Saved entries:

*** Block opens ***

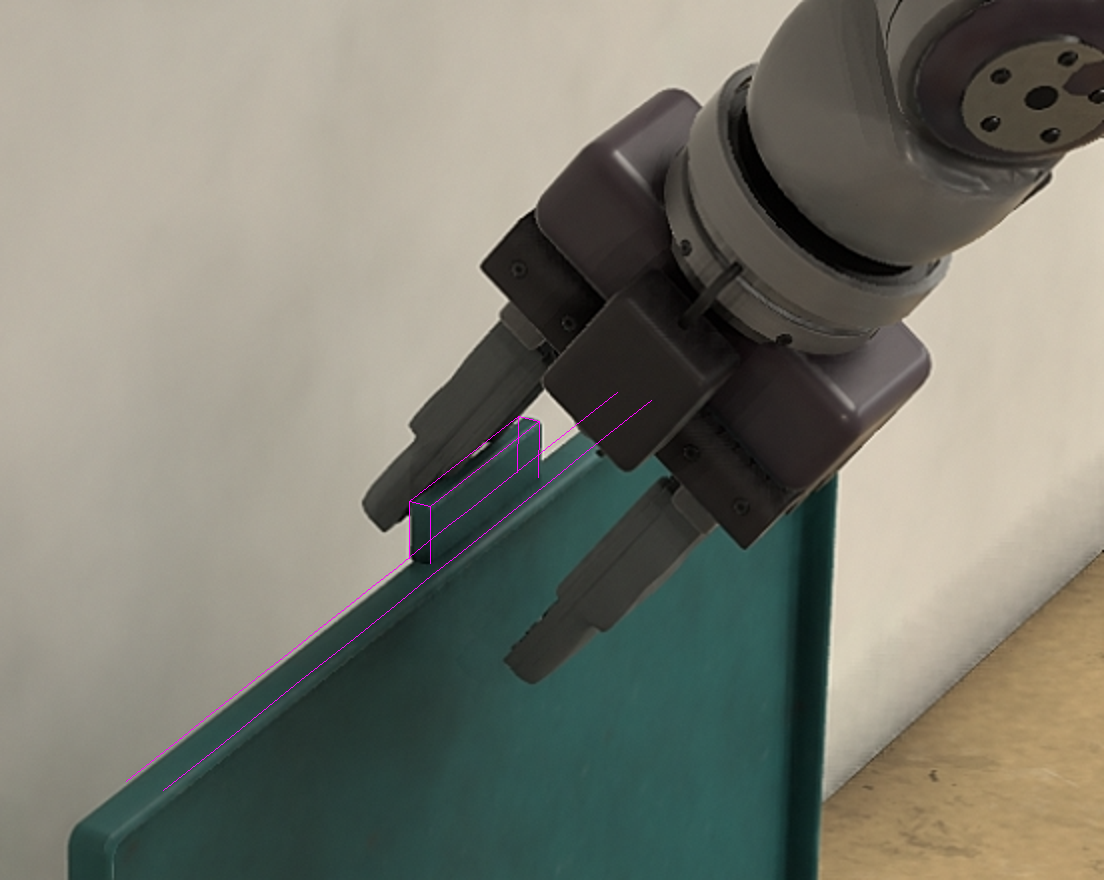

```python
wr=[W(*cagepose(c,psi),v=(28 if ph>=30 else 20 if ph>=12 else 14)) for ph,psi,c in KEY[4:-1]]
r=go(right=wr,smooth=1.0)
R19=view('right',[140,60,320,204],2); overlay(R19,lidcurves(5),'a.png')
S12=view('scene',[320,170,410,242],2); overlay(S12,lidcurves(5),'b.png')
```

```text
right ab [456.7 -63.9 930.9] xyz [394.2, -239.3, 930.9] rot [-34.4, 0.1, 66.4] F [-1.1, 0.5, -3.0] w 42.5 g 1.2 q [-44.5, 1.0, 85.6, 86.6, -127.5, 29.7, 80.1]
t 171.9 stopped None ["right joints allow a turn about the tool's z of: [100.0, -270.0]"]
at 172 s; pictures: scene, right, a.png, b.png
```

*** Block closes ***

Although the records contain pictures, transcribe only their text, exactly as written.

```python
wr=[W(*cagepose(c,psi),v=(28 if ph>=30 else 20 if ph>=12 else 14)) for ph,psi,c in KEY[4:-1]]
r=go(right=wr,smooth=1.0)
R19=view('right',[140,60,320,204],2); overlay(R19,lidcurves(5),'a.png')
S12=view('scene',[320,170,410,242],2); overlay(S12,lidcurves(5),'b.png')
```

```text
right ab [456.7 -63.9 930.9] xyz [394.2, -239.3, 930.9] rot [-34.4, 0.1, 66.4] F [-1.1, 0.5, -3.0] w 42.5 g 1.2 q [-44.5, 1.0, 85.6, 86.6, -127.5, 29.7, 80.1]
t 171.9 stopped None ["right joints allow a turn about the tool's z of: [100.0, -270.0]"]
at 172 s; pictures: scene, right, a.png, b.png
```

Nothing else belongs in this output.